Follow @taxnomor

Pages

Monday, May 02, 2011

The Cybersecurity and Internet Freedom Act (CIFA)

THE CYBERSECURITY AND INTERNET FREEDOM ACT

By Attorney Jonathan Emord
Author of "The Rise of Tyranny" and
"Global Censorship of Health Information"
May 2, 2011
NewsWithViews.com

An Enemy of Liberty

In February of this year Senators Joe Lieberman, Susan Collins, and Tom Carper introduced the Cybsersecurity and Internet Freedom Act (CIFA). CIFA permits the federal government to limit internet traffic when the President declares a national cyber emergency. The measure also calls for the Department of Homeland Security to create a list of the systems and resources that are deemed “critical infrastructure” that would be directed in unspecified ways by the government in the event of a cyber emergency. Largely free of government control, the internet has rapidly become the greatest interactive medium for free speech and press that the world has ever known. By sponsoring this bill, Lieberman, Collins and Carper seek to give the President control over that medium at his discretion during times of an actual or perceived cyber emergency. The First Amendment forbids that action. CIFA is patently unconstitutional. We should strenuously oppose the bill.
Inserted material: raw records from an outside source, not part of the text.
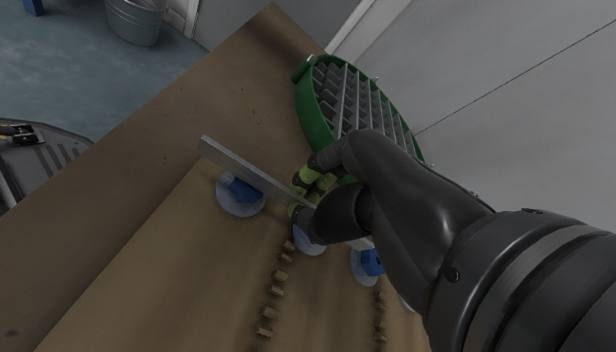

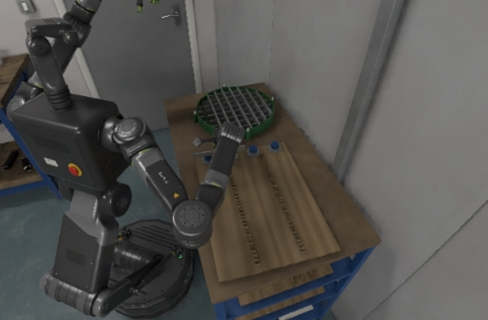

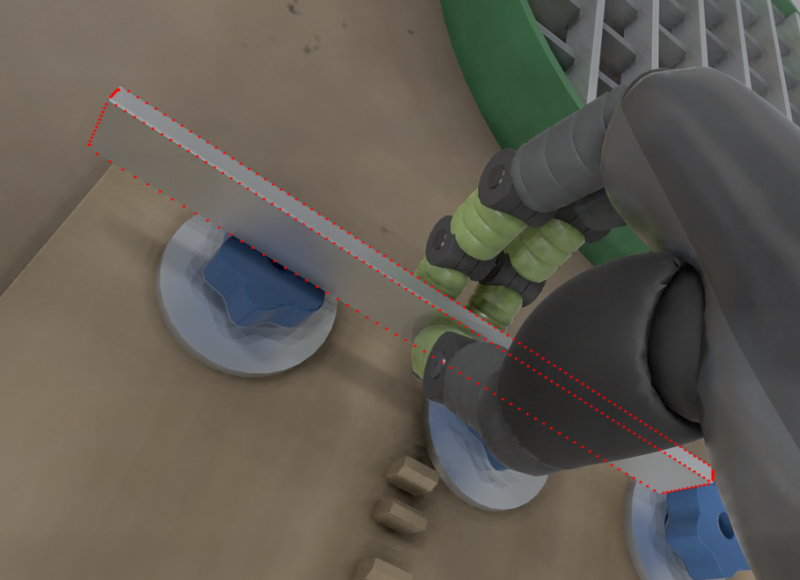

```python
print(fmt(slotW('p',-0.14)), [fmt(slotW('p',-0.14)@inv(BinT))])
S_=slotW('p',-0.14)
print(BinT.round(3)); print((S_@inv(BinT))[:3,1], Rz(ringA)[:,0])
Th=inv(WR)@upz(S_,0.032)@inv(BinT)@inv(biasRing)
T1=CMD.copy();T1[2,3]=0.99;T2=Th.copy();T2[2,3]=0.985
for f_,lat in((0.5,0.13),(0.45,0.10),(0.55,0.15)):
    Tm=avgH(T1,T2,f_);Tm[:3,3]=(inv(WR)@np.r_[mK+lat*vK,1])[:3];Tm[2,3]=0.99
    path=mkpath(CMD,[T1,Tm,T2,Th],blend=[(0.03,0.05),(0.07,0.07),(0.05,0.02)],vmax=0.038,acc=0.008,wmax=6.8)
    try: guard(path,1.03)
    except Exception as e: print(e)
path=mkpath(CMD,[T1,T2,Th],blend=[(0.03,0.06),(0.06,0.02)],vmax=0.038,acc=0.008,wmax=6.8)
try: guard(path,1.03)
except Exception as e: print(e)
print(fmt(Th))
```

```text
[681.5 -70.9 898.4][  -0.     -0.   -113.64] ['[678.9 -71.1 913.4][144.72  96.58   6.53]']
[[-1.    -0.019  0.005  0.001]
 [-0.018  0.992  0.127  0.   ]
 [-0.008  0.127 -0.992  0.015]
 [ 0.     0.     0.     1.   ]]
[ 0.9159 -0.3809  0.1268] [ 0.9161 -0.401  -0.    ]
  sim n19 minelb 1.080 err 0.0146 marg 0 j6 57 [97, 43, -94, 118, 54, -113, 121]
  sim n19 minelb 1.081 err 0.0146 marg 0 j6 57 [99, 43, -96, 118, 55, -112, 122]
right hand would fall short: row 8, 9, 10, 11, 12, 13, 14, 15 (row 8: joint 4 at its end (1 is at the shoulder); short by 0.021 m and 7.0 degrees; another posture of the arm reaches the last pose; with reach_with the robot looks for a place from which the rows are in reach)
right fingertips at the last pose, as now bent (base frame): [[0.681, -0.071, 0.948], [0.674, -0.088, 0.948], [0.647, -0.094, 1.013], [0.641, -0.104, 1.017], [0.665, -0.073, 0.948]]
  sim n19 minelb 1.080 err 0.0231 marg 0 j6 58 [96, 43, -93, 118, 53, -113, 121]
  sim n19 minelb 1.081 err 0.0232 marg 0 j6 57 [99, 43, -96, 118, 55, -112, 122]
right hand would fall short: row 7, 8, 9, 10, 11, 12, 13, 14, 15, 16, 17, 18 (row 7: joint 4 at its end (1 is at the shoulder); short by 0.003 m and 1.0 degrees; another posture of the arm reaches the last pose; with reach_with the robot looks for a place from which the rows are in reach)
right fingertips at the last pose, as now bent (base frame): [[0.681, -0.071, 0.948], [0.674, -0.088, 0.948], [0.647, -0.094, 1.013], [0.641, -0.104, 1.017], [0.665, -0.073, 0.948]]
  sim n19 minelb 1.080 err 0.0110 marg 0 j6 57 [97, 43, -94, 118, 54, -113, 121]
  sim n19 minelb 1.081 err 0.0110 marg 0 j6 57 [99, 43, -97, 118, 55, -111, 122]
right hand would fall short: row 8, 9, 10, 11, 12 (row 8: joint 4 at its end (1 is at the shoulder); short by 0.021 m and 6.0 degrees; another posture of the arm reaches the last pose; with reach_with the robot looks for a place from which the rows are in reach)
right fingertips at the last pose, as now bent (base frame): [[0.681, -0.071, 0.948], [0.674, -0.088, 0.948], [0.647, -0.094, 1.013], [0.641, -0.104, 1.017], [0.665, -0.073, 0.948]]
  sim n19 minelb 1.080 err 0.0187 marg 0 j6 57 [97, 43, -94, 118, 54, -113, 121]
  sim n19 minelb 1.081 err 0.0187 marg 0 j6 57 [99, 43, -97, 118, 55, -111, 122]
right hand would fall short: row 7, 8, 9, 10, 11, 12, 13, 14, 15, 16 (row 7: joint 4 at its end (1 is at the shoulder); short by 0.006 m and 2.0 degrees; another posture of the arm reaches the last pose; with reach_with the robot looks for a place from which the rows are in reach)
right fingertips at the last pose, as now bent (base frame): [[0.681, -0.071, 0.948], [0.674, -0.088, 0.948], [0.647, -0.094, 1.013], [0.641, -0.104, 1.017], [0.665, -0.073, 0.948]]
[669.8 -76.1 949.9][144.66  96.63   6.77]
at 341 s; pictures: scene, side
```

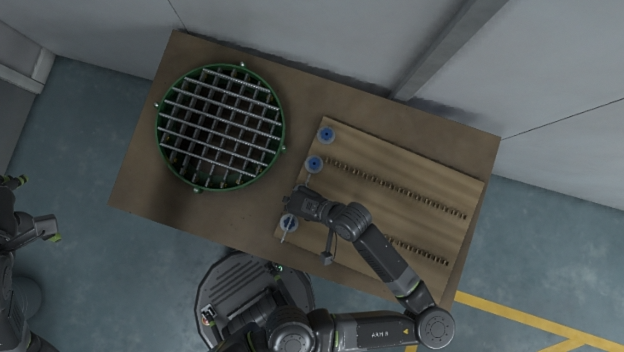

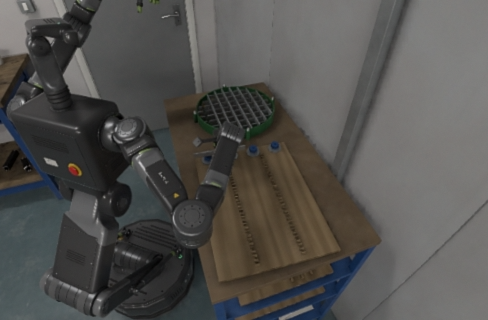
Under CIFA, if the President declares a national cyber emergency, he may limit public access to the internet for thirty day periods renewable thereafter for three consecutive thirty day periods. That 120 period, when broken by a matter of days, could be recommenced again. By controlling access, the President may alter what is said and who may speak. Thus, the bill enables the President to exercise the controls that can deny internet access to unwanted speakers based on their unwanted content.
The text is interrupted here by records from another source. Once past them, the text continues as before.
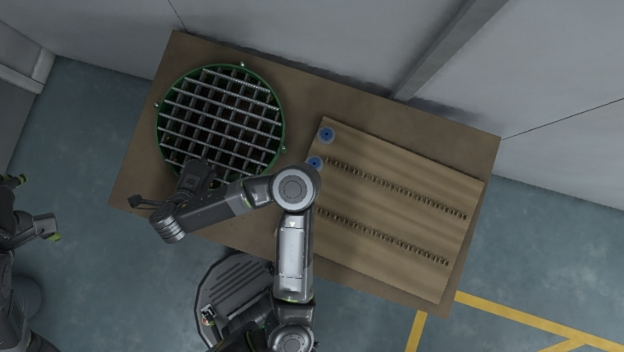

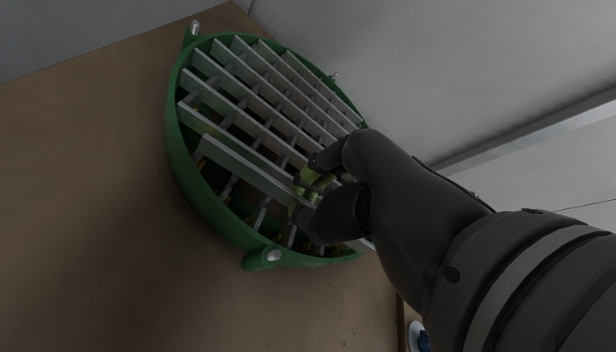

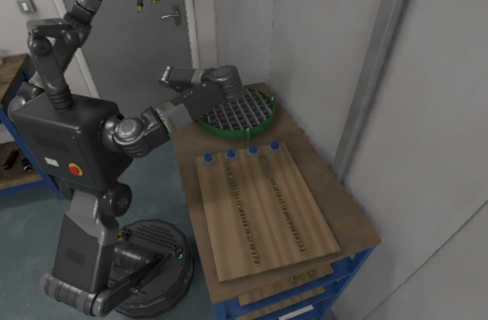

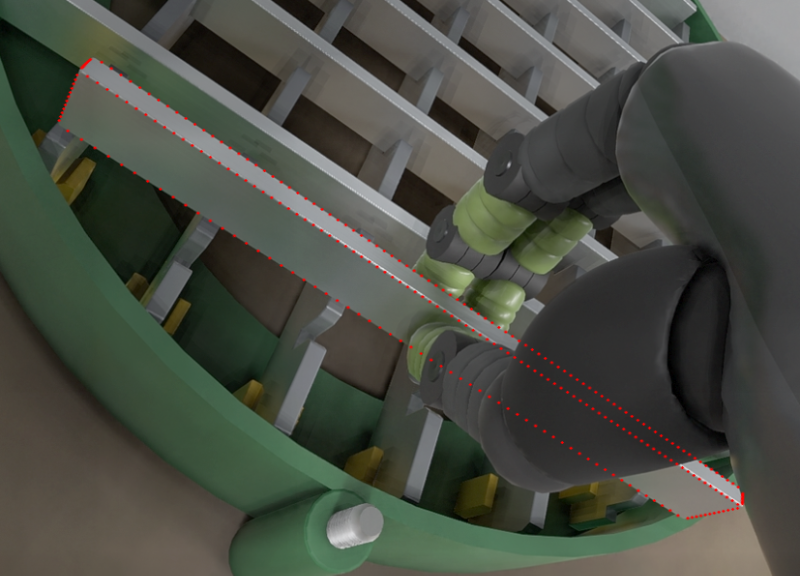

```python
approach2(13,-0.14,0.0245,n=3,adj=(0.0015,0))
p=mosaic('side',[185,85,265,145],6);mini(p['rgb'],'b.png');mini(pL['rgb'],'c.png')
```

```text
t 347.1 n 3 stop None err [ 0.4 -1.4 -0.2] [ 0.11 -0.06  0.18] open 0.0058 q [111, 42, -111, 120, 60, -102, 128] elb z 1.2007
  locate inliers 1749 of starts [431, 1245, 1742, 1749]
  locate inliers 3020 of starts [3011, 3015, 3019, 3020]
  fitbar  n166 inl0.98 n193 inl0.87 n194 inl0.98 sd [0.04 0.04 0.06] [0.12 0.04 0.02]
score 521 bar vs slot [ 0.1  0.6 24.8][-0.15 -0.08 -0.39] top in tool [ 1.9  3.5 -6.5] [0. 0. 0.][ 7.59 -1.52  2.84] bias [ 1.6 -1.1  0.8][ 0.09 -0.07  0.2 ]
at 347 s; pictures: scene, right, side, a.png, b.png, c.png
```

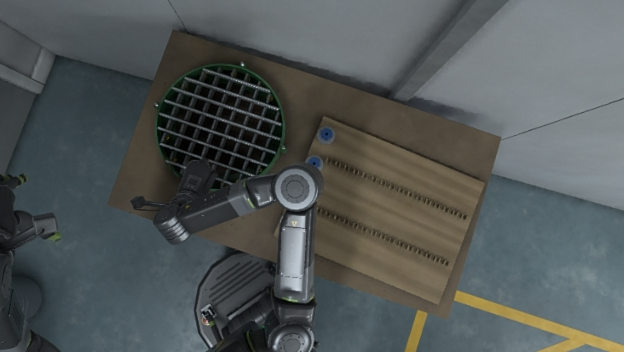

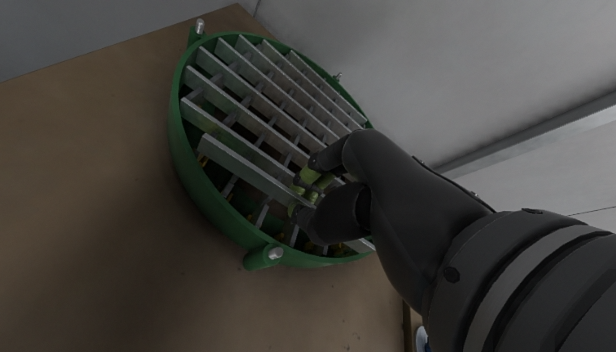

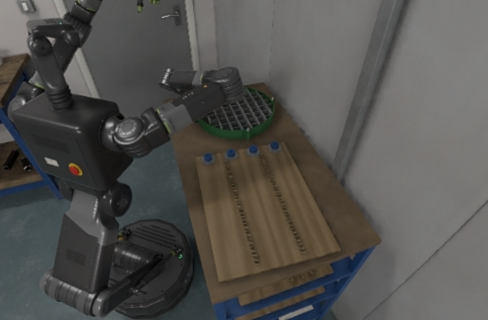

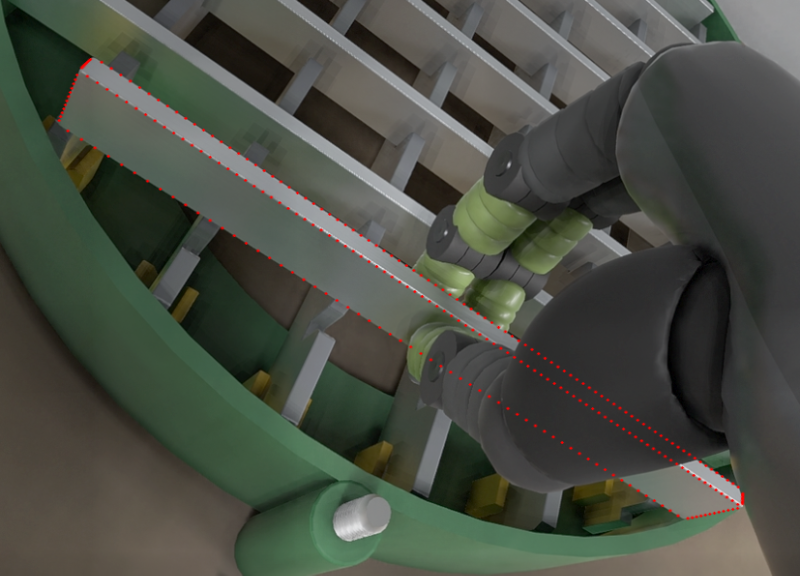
If CIFA had an analog counterpart, it would be a statute to permit the President to limit during a perceived or actual emergency who may write for, and the number of pages that can appear in, newspapers nationwide. There is no emergency too great to justify the exercise of that unconstitutional power whereby government replaces private editorial freedom, whether that replacement lasts for a minute, an hour, a week, a month, or a year. The media is liberated from government restraint by our Constitution. So liberated, it can perform an essential function of critically examining government men and measures insulated from their retaliation by the First Amendment barrier. When operating properly, the media is an investigatory body that ferrets out government corruption, exposes abuses of power, reveals hidden agendas, and informs the electorate so that we may demand that government account for its actions and throw out of power those who disserve our interests.

CIFA is Big Brother’s best friend and those who favor it do so because they share none of the Founding Fathers’ antipathy for and fear of government, corruption and abuse of power. Undoubtedly the internet, like all media and private property in general, can be illegally converted to serve evil ends, but the proper role of government is to investigate and prosecute those who commit the unlawful conversion, not use the fact of the illegality as a justification for an even greater conversion—the transference of control over the internet to the executive branch of the government.

There is no authority given Congress or the President in the Constitution to suspend freedom of speech and press in the event of a national emergency. Whatever may be said about the need to protect national security, that need does not justify any exercise of a general power over the media. Indeed, it does not rightfully extend beyond enjoining the publication of secret facts that could give a known enemy intent on committing murder a precise roadmap to achieve that end. The intervention is thus limited to a circumstance of immediate, identifiable threat to life and extends for only so long as is absolutely necessary to permit the one threatened to get out of harm’s way.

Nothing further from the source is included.